Sheriff Nichols knows about the other famous residents of Mount Airy besides Andy Griffith. There is Donna Fargo who held the number one country hit in the nation with "Happiest Girl in the Whole USA." Who doesn't love a lyric with a phrase about a skippity doo da day? Even Walt Disney would love those lyrics.

Sheriff Nichols knows about the original Siamese Twins, Eng and Chang Bunker, who traveled the world as oddities in the PT Barnum Circus and settled in Surry County, outside Mt. Airy. They married two sisters, kept two separate homes, and fathered 21 children. Their 1500 plus descendants hold a reunion every year. There is an historical marker in White Plains near the White Plains Church proclaiming:

""Eng and Chang, the Siamese Twins born in 1811, in Siam. Settled as farmers in this neighborhood. Died 1874. Grave 100 yards west."

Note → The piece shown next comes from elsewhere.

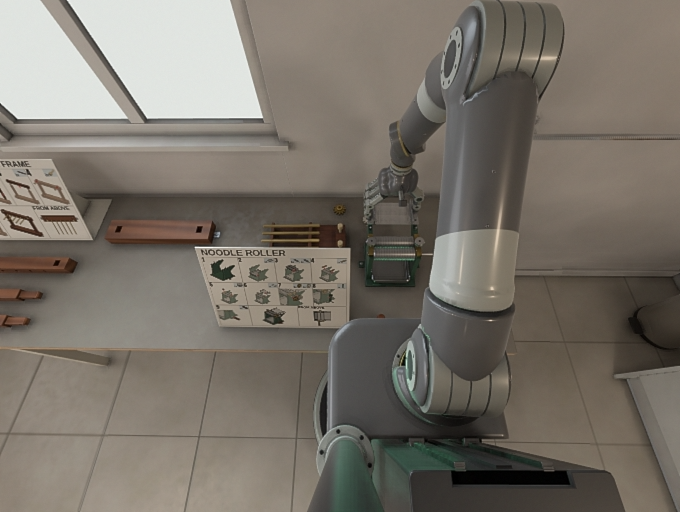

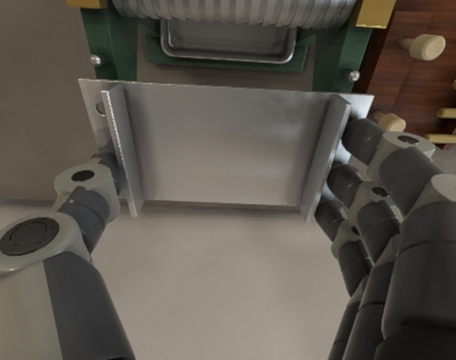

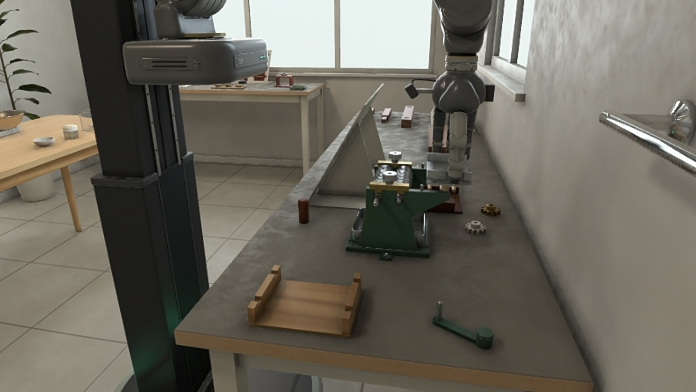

Sheriff Nichols can tell you the ghost stories around town, including the haunted area across the bridge where he grew up. The city middle school was built atop the old slaughterhouse once called Little Chicago. Since the school was built, several people died on the grounds including a car crash victim, two shootout victims from a criminal deal gone bad in the parking lot one Saturday night, and a popular coach who tripped and fell down an embankment after football practice and broke his neck.

The school sits atop a hill overlooking the next county and if you squint, on a clear day you can see the edge of a pond where four cousins under the age of 14 drowned one winter when the frozen pond they were playing on collapsed. Though no one would ever know the truth, locals speculated one or two of them fell through, and the others drowned trying to rescue them. "Family always helps family, no matter what," says the Sheriff in his retelling.

Sheriff Nichols can tell you about the other county school in Flat Rock, a mile from the new city middle school. The school burned to the ground one school day in the 1950's and killed a teacher and a student. The school is haunted. Janitors get phone calls from no one on the inside phone lines in the middle of the night. Computer technicians from the county school system captured pictures of a dancing orb in a widely circulated video. Sometimes moans are heard or the long dead former principal is spotted wandering the halls. "The principal is friendly," says the Sheriff in his telling, "He's still just doing his job and looking after his kids".

Mount Airy is like the small town in Maine in a Steven King novel where unexplainable tragedies happen often enough, yet residents seem not to connect them at all.

All these tragedies and stories that show human nature at its best and worst are collected by the Sheriff who can tell them to you, if you ask, or if you don't.

Sheriff Nichols will tell all but one story. It is his story, and he keeps it close.


Author's Notes: There is a lot of true history in this part of the story, but I'll tell you about two I have personal knowledge about. The first kind of shows how an author uses personal experience to liven up a story: My mom grew up on Hamburg Street, and when I was a child, my siblings and I world run like we were on fire when it was dark from my grandparents home to the next house over where my great-grandparents lived in. I think most of the fear was based on the tall hedges between the homes, and the fear that someone was hiding behind them. Our fears were not dampened even when my Mama Snow would say she had caught the boogey man and thrown him in the river .

The second true history note: I worked at Flat Rock Elementary, and often when I was there by myself, the inside phones would ring, though I was the only one in the building. I always answered, but no one was on the line. There were other incidents, but I never felt afraid. It almost felt like a former principal was watching over the place.